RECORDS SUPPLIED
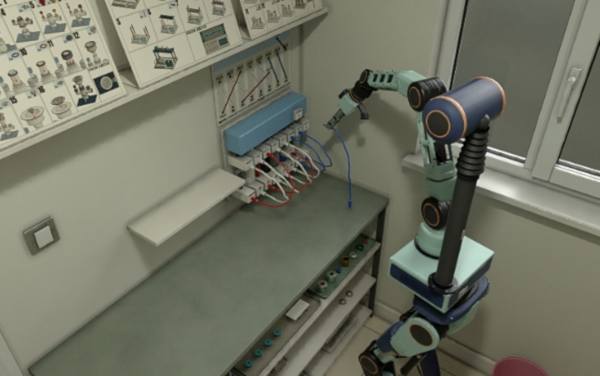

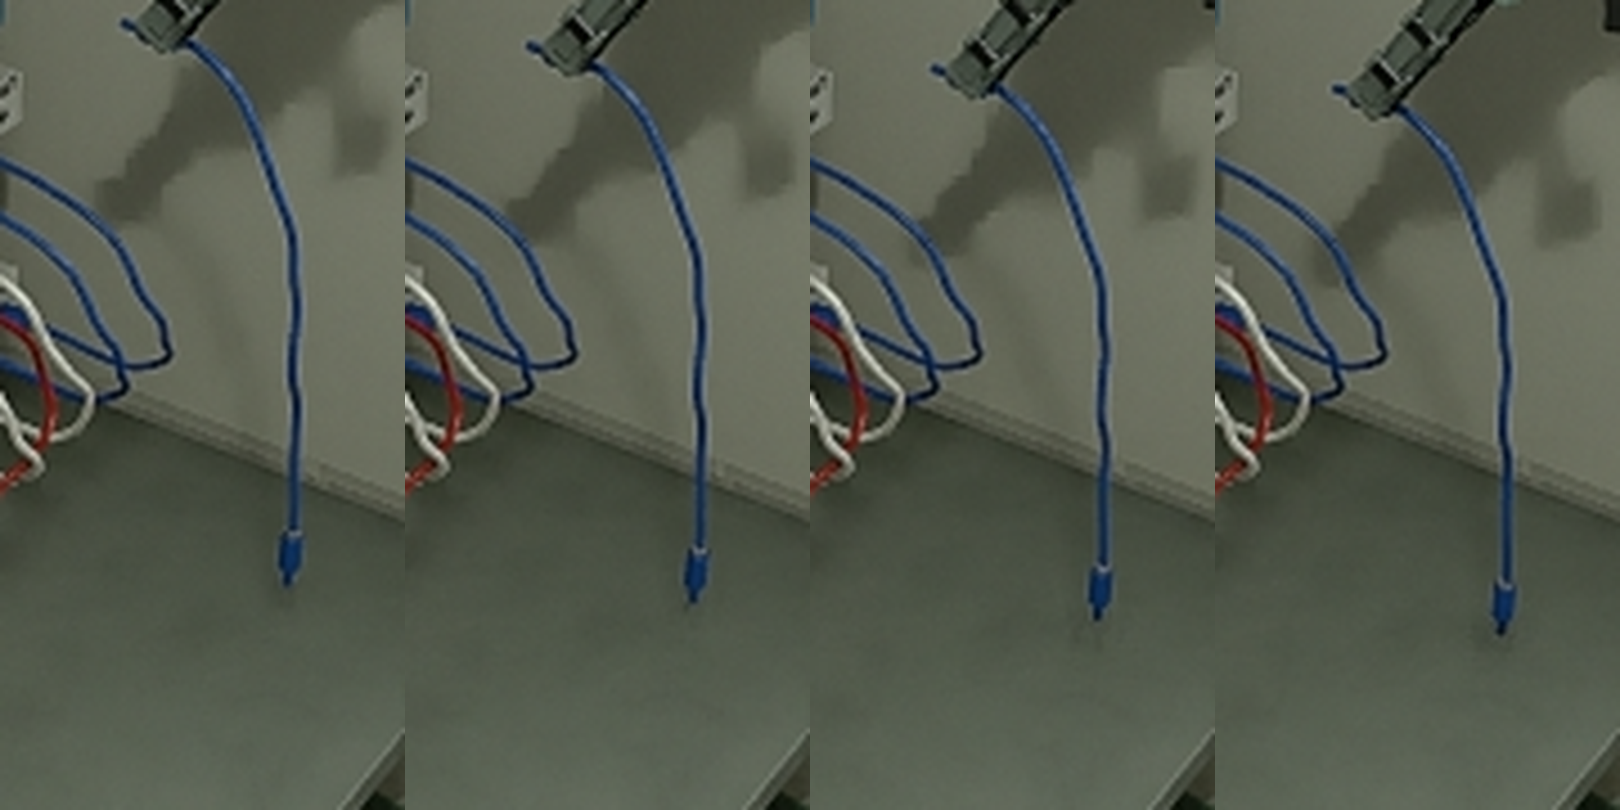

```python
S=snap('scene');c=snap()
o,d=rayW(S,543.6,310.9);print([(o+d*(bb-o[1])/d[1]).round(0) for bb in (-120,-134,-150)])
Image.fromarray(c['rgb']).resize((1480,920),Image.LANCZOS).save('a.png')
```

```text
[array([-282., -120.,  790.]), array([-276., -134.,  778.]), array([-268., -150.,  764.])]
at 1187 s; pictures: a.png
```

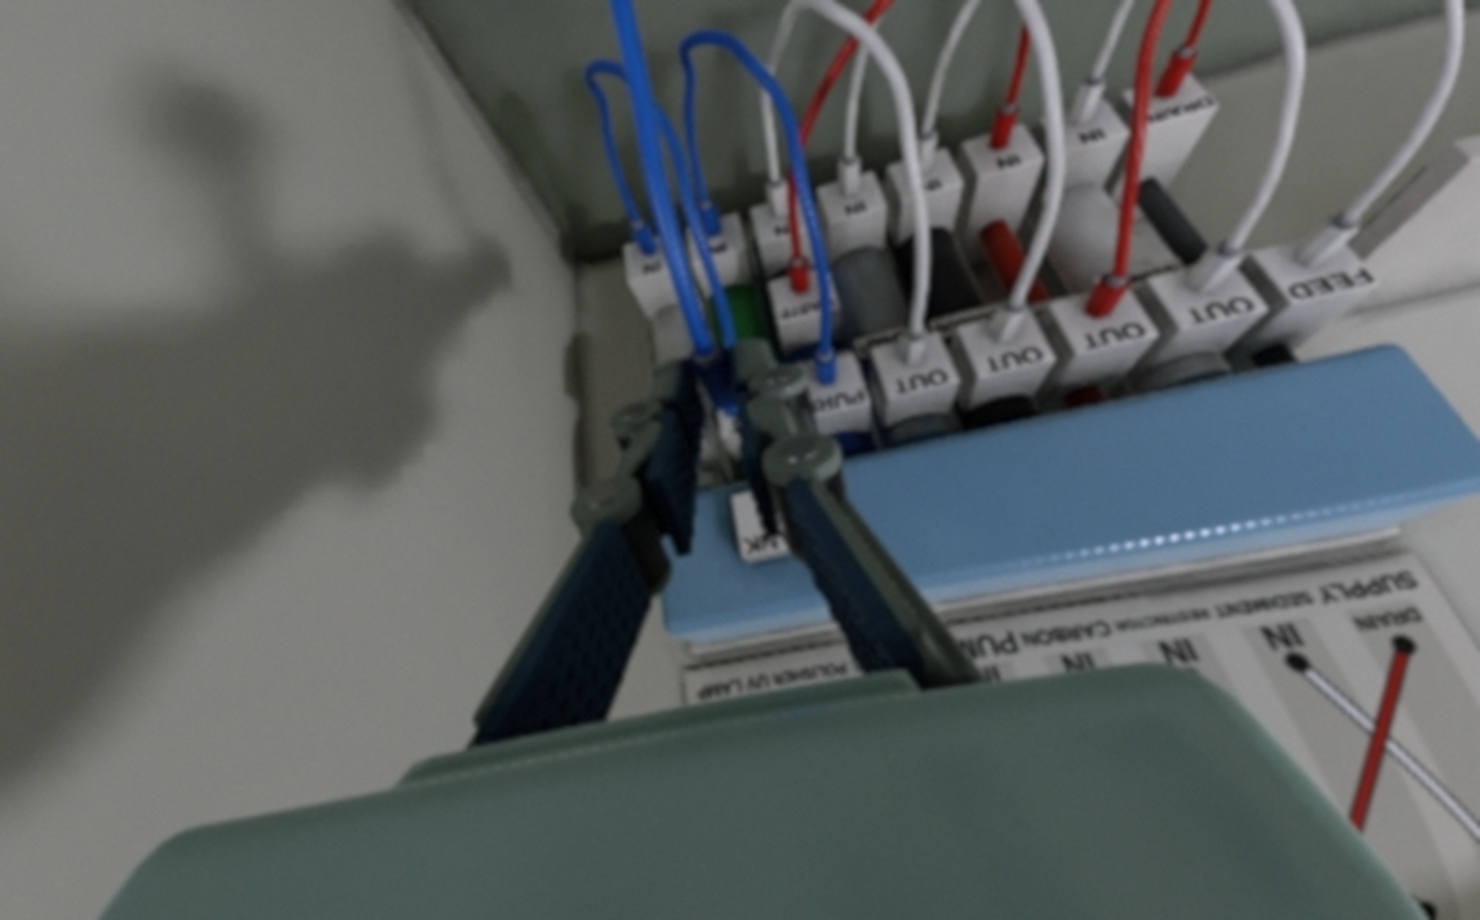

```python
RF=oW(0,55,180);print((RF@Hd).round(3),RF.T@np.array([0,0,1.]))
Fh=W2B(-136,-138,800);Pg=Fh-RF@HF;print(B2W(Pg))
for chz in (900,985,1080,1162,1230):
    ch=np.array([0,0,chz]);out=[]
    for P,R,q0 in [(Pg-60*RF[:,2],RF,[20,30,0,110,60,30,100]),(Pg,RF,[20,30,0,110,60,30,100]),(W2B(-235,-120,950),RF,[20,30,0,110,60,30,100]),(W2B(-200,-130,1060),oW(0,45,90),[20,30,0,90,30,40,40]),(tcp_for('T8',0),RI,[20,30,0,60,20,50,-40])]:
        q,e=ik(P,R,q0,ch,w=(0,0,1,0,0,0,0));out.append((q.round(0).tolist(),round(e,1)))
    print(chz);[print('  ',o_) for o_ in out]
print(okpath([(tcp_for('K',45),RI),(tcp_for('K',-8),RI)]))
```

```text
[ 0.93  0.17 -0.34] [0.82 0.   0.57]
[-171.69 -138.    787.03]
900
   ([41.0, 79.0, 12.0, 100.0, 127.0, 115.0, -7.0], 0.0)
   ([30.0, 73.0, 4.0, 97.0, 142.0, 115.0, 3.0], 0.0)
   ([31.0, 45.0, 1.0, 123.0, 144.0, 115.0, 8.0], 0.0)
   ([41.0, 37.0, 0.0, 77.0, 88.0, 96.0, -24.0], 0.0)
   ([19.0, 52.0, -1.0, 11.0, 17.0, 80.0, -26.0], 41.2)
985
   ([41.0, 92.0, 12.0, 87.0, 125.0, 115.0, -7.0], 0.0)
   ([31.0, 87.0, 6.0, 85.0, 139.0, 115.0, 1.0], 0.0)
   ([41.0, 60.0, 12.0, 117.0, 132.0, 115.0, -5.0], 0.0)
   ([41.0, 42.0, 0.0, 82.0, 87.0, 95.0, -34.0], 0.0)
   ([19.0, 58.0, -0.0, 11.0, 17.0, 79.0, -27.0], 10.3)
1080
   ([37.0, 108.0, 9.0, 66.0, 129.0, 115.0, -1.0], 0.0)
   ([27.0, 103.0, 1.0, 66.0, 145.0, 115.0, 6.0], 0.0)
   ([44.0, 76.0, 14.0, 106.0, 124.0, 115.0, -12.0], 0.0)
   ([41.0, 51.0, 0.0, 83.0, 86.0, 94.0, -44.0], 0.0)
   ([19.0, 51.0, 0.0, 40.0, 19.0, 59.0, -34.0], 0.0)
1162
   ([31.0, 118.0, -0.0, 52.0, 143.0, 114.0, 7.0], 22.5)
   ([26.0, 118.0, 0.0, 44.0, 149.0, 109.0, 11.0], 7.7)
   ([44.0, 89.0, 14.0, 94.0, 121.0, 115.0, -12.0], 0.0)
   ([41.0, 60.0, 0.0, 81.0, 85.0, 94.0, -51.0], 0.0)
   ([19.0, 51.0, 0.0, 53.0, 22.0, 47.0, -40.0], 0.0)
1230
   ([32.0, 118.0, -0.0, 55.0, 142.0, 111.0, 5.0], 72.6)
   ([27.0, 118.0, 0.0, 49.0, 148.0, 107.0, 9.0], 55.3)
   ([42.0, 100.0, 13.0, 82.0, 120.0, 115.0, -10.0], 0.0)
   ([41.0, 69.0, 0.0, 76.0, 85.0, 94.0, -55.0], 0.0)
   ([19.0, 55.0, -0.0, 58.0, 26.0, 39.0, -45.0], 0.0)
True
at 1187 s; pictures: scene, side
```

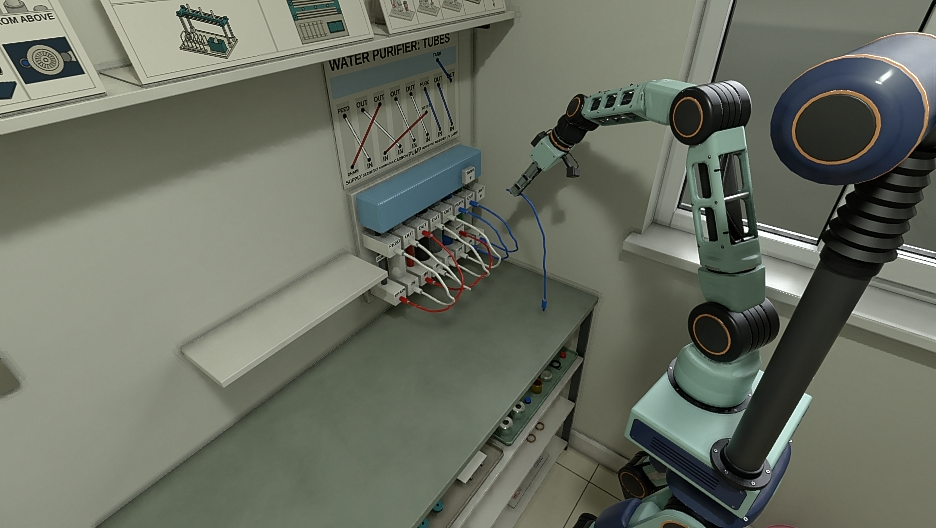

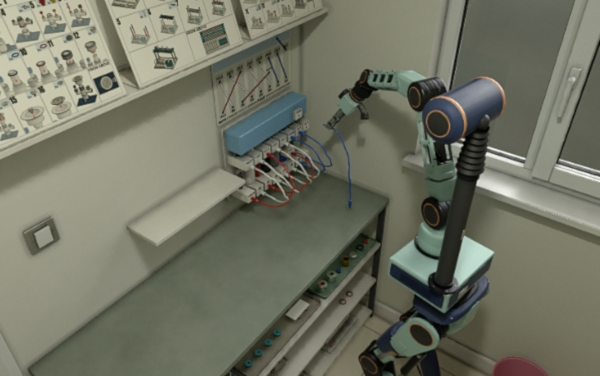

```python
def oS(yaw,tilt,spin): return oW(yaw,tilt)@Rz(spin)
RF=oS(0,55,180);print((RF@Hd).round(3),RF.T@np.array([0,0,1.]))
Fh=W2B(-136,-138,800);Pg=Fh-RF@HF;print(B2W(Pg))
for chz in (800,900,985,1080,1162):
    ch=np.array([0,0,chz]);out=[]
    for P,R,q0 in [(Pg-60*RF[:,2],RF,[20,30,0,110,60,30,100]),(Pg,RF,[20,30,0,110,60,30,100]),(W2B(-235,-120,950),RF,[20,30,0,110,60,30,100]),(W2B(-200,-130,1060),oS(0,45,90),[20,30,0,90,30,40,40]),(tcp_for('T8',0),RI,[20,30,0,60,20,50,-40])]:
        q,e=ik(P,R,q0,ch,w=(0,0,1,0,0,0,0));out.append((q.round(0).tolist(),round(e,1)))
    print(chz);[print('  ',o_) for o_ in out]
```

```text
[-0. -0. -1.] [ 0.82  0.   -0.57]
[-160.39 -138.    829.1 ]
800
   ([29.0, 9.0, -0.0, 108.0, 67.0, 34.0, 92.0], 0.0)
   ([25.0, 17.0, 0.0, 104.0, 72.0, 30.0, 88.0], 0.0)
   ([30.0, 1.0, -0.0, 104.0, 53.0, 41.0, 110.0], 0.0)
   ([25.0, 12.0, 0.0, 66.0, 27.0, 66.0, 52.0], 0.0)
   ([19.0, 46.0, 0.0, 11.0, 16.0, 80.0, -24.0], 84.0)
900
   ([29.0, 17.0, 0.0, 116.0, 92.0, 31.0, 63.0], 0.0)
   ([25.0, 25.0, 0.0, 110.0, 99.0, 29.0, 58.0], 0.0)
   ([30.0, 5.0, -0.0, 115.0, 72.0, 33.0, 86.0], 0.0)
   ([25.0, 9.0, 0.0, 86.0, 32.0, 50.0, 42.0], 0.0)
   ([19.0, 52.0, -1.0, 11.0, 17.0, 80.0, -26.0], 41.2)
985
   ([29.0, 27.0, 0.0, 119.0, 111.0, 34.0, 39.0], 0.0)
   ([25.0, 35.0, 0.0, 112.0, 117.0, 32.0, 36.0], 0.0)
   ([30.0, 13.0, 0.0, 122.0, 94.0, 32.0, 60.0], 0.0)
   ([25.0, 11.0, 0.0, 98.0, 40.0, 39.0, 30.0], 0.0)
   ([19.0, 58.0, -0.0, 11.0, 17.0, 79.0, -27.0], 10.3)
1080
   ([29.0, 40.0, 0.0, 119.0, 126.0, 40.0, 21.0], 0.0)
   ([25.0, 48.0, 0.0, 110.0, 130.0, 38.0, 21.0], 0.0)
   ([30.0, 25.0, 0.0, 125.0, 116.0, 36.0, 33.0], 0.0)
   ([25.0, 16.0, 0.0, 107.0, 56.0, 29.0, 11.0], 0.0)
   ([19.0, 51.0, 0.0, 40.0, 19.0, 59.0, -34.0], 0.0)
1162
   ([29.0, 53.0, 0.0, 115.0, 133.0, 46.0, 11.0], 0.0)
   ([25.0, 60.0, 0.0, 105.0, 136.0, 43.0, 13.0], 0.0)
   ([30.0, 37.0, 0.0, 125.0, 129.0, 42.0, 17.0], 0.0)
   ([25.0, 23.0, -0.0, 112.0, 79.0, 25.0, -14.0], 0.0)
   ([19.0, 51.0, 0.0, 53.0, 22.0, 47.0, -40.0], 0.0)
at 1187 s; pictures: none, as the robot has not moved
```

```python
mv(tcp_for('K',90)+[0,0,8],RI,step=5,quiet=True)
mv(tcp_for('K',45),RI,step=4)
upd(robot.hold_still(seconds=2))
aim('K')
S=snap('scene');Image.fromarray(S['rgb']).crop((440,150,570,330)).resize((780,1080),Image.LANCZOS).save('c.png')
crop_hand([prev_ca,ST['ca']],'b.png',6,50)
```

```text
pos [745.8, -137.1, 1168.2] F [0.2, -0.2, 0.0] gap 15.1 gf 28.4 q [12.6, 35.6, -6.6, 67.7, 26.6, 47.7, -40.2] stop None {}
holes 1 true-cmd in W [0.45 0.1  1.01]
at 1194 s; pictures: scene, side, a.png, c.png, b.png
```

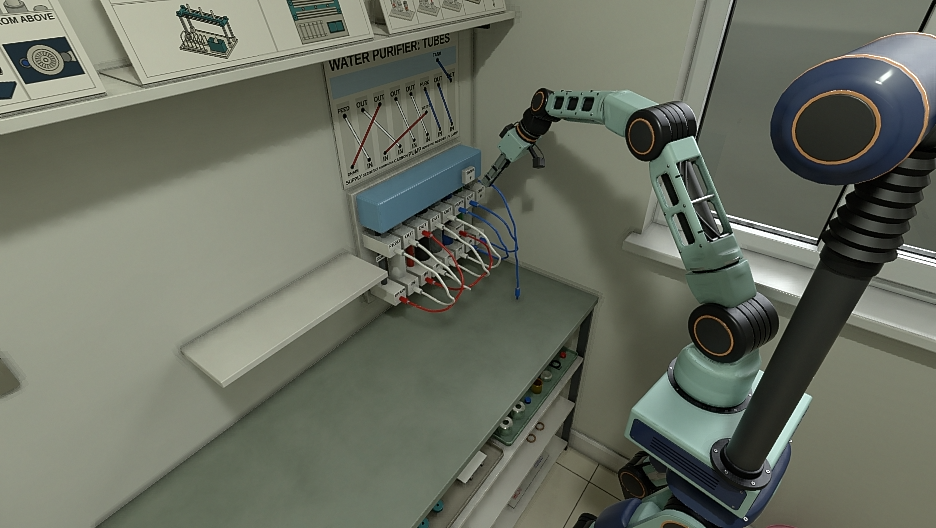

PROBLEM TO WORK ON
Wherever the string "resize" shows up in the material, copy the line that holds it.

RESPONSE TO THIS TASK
Image.fromarray(c['rgb']).resize((1480,920),Image.LANCZOS).save('a.png')
S=snap('scene');Image.fromarray(S['rgb']).crop((440,150,570,330)).resize((780,1080),Image.LANCZOS).save('c.png')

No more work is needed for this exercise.